Levin had support from major progressive figures in the country, including senators Elizabeth Warren and Bernie Sanders, but he faced an onslaught of millions of dollars worth of campaign spending by AIPAC. Stevens was also supported by EMILY’s List, an influential reproductive advocacy group that backs women who stand for abortion rights.
Levin had been outspoken in favour of Palestinian rights; Stevens backs unrestricted financial and political support for Israel.
AIPAC, which has been pushing to defeat progressives, described the congressman’s defeat on Tuesday as a “monumental victory”.
The race had garnered national attention, partly because Levin hails from a renowned Jewish-American political family in Michigan; his father was a US House member and his uncle was a senator.
In a statement after the results, Levin – who supports universal healthcare and curbing military spending – vowed to support Stevens in the general elections but hit out at the outside spending her campaign had received.
“Unfortunately, I was the target of a largely Republican-funded campaign set on defeating the movement I represent no matter where I ran … I will continue to speak out against the corrosive influence of dark money on our democracy,” Levin said.
In a neighbouring Detroit-based district, Shri Thanedar, a state legislator and businessman, appears set to deal a rare defeat to an AIPAC-backed candidate: he enjoys a nearly five-point lead, with 66 percent of the votes counted.
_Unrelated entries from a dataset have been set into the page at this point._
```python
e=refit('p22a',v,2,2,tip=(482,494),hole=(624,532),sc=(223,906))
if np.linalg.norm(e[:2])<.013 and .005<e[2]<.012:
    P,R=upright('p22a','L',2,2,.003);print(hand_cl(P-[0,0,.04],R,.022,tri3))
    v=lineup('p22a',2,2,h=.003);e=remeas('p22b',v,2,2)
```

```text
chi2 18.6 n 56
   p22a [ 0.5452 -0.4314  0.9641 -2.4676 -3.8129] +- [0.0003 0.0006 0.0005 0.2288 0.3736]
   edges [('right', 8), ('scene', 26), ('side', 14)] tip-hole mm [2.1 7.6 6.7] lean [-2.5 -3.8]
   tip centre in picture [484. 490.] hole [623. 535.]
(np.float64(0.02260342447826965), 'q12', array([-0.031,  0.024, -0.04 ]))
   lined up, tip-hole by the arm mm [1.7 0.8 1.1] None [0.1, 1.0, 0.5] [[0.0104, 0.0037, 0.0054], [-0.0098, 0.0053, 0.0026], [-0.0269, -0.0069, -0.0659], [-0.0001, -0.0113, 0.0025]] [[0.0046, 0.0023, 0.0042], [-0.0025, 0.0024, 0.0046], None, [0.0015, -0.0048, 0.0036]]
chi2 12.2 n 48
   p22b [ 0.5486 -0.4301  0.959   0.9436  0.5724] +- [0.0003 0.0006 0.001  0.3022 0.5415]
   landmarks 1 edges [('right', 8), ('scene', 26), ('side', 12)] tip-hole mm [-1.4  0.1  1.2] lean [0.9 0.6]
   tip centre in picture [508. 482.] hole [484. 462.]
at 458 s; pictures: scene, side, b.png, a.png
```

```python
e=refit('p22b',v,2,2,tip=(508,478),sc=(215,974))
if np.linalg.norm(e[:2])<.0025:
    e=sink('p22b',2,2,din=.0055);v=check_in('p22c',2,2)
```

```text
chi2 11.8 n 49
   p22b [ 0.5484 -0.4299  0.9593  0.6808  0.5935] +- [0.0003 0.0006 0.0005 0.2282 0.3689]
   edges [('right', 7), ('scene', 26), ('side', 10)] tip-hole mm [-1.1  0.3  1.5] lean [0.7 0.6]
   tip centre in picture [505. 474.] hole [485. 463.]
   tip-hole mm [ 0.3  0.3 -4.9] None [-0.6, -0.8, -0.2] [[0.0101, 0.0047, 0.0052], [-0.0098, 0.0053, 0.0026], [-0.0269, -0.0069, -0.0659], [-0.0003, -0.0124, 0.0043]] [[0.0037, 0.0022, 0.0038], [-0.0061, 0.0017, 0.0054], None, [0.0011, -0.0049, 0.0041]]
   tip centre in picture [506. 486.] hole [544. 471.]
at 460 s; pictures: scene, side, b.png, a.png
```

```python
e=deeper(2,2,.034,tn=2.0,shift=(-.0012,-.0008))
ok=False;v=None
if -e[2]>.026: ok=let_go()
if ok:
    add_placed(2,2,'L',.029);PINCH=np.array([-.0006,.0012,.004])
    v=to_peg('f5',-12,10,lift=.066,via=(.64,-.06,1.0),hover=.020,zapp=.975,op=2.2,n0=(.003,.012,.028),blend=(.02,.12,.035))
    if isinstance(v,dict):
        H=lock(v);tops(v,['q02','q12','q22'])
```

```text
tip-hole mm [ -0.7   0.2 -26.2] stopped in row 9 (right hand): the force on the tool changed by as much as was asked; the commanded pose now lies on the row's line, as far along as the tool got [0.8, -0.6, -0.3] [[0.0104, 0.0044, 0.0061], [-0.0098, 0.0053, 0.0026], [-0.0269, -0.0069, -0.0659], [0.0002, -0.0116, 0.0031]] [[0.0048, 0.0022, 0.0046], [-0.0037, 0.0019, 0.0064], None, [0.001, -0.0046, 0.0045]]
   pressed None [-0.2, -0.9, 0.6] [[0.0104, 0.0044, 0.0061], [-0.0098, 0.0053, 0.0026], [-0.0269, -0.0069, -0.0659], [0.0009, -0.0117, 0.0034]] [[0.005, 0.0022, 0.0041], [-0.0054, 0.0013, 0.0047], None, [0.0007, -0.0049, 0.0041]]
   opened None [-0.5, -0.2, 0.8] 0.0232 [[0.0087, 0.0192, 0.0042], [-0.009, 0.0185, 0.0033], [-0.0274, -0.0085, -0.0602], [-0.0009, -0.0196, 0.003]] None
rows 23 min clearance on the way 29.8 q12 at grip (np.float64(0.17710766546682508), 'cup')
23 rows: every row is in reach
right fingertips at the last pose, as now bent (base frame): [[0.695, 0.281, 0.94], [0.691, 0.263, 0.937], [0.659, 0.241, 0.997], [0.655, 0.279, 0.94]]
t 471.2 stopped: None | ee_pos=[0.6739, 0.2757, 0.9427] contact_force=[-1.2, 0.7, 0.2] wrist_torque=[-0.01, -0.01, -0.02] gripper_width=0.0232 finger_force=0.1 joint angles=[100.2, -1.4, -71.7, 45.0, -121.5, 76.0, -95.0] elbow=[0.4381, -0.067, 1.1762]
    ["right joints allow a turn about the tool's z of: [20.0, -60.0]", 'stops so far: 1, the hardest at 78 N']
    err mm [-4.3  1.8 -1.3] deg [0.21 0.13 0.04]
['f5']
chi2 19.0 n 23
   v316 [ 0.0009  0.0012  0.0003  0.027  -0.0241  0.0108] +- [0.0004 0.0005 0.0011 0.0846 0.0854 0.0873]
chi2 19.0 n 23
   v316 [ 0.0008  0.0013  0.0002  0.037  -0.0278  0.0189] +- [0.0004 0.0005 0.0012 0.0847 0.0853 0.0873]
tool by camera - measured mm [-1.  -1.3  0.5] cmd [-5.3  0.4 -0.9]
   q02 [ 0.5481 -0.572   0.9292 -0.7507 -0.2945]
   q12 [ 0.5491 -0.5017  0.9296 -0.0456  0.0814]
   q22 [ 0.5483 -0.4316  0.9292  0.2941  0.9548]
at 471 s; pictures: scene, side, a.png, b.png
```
Thanedar had angered pro-Israel groups by co-sponsoring a symbolic resolution in the Michigan House of Representatives calling for halting US aid to Israel during the Gaza conflict last year.
He financed his own campaign with millions of dollars to counter AIPAC’s spending in support of his main rival, State Senator Adam Hollier.
‘Squad’ members fend off challengers
Progressive congresswomen Rashida Tlaib and Cori Bush – who are part of the band of left-wing legislators known as “the Squad” – comfortably fended off primary challengers on Tuesday.
Bush, a prominent Black Lives Matter activist, had defeated a veteran Democratic congressman in the 2020 primaries in Missouri. In her first term in Congress, she pushed for progressive policies and was one of the most vocal critics of Washington’s unconditional support of Israel.
On Tuesday, she defeated her main challenger, State Senator Steve Roberts, by more than 40 percentage points. Roberts had told Jewish Insider last month that anti-Semitism and Israel are among “the most important issues at stake in this race”.
In Michigan, Tlaib similarly defeated primary challenges with relative ease after facing an ad campaign by a pro-Israel group that was founded earlier this year with the main purpose of defeating her.
“These folks are tainting our democracy and trying to come from the outside … into our communities to tell them how to think, how to feel and how to vote,” Tlaib told Al Jazeera on Tuesday.
“Many of my residents understand that I put them first.”
Both Bush and Tlaib are expected to cruise to re-election in their safe Democratic districts in November.